Now, a study from Harrison Hong of Princeton University and Inessa Liskovich of the University of Texas found that this type of CSR, aimed at making a company look good, has the beneficial side-effect of making it more likely the company gets away with a crime, specifically, bribery as defined under the Foreign Corrupt Practices Act.”

[COMMENTARY]The writer of the article describing this study suggests it’s ultimately the consumer to decide who’s most ethical and thereby buy appropriately. What do you think? Should companies with good CSR receive easier sentences or fines, or, because of their out-front ethical standards be dealt with more harshly! Anyway, for companies that might have some shady things to hide, promoting CSR in their organizations might not only be good PR but ultimately less costly to their operations. Whatever is the case, it does promote CSR!
‘Halo Effect′ of CSR Allows Companies to Get Away with Corruption, by Nithin Coca, July 8, 2015, TriplePundit, USA.

Women Want Social Responsibility from Their Brands. “The demand for corporate social responsibility continues to sweep the brand marketplace. According to new research from Nielsen, corporate social responsibility is important as a benefit to positive branding efforts. We also know for your brand reputation positive press is key. What you may not realize, however, it is also critical to winning the hearts and minds of the coveted group of women consumers.”

[COMMENTARY]As per many studies and surveys, women are significantly more interested in CSR and SR-ethical products than men. Thus, they’re also more interested in SR-ethical investing.
Women Want Social Responsibility from Their Brands, by Colin Shaw, July 2, 2015, LinkedIn post, USA.

Who are the sustainability leaders? (GlobeScan) “Most would agree that some corporate giants have taken great strides toward sustainability in recent years. But experts in the field still cite too few companies doing so.

Instead, our latest GlobeScan/SustainAbility Leadership survey finds that experts believe that other non-governmental actors have been driving the sustainable development agenda since the United Nations Earth Summit in Rio in 1992. The business sector is not seen as the driver, with few exceptions.”

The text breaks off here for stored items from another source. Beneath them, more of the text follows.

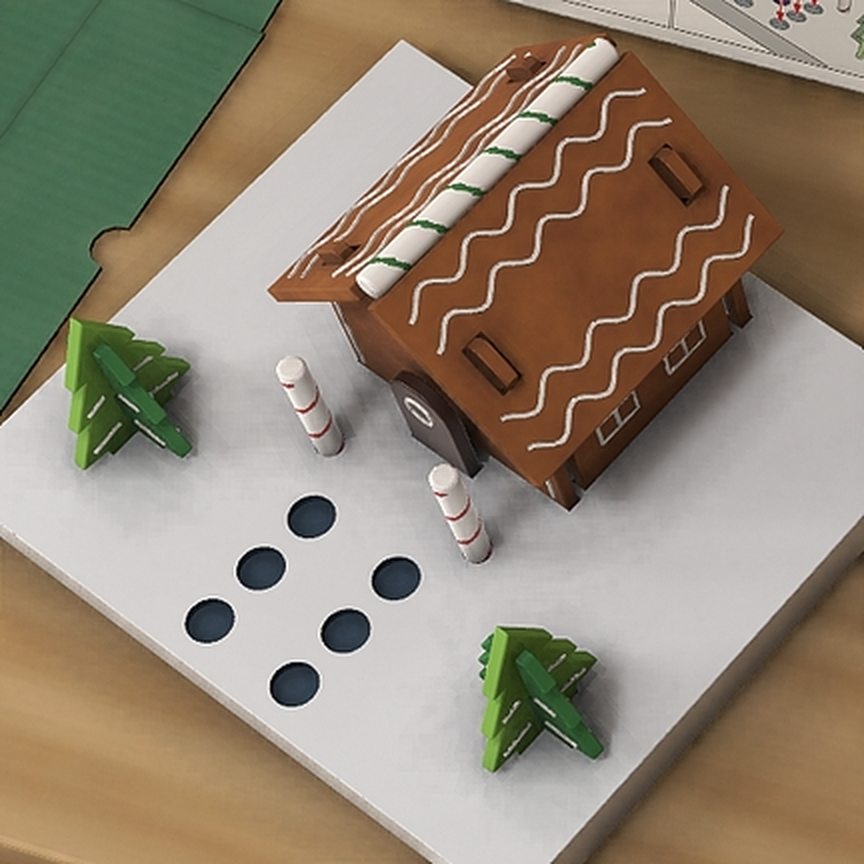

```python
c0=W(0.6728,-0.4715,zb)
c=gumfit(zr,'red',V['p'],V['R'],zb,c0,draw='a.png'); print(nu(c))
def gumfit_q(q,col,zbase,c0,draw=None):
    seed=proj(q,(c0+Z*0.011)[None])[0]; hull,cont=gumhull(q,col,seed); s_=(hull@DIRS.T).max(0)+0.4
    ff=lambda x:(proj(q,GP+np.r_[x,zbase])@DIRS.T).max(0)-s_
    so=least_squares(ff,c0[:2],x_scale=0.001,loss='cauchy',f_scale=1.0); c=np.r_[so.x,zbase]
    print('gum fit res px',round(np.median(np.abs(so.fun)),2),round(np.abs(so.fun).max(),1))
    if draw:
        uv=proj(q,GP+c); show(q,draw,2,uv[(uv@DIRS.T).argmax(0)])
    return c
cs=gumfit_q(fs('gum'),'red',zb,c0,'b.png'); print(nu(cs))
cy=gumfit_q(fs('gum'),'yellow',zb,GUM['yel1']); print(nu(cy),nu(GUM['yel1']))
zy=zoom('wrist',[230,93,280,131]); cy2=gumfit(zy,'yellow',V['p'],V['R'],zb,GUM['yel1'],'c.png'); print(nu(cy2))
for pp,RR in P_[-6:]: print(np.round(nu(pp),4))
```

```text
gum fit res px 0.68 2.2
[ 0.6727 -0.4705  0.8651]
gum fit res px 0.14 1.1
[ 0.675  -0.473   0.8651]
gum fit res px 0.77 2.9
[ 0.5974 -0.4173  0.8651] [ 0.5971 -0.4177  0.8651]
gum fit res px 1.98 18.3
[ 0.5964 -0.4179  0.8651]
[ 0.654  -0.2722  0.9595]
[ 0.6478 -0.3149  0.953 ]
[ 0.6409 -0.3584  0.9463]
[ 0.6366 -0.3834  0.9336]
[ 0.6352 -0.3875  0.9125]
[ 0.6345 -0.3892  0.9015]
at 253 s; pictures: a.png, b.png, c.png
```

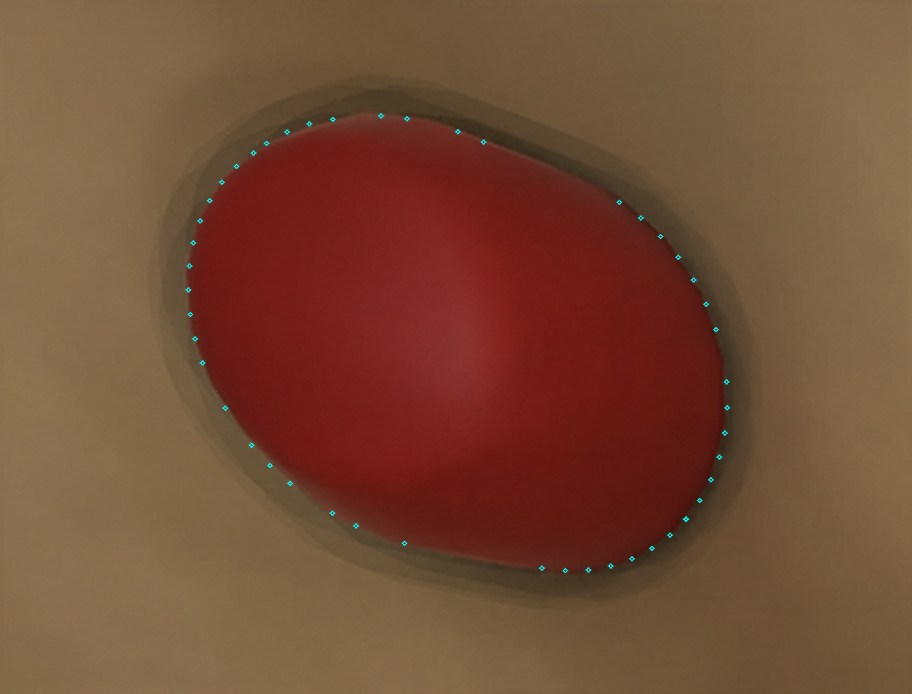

[COMMENTARY]This is a great article that provides much insight into who are the leading companies integrating sustainability into their operations, and what drives them to be a sustainability leader — all from the perspective of sustainability experts.
Who are the sustainability leaders? By Eric Whan, July 2, 2015, GreenBiz, USA.

China update: central bank’s new green bond market regulations drafted; big banks queuing to issue. “Last week the PBoC′s Regulatory Division circulated internally a draft of its new green bond issuance regulations. Yes, it will be a regulated market in China, right down to definitions of what constitutes “green”. The new regulations will be finalized sometime in Beijing′s Autumn. But overseas issuance by Chinese banks with international branches will not require PBoC approval, so first off the mark will be big banks issuing green bonds in London or Hong Kong (or both).”

[COMMENTARY]Is China about to become the leading issuer of green bonds? Read this article from the authoritative Climate Bonds Initiative.
China update: central bank’s new green bond market regulations drafted; big banks queuing to issue, by Sean Kidney, June 26, 2015, Climate Bonds Initiative, UK.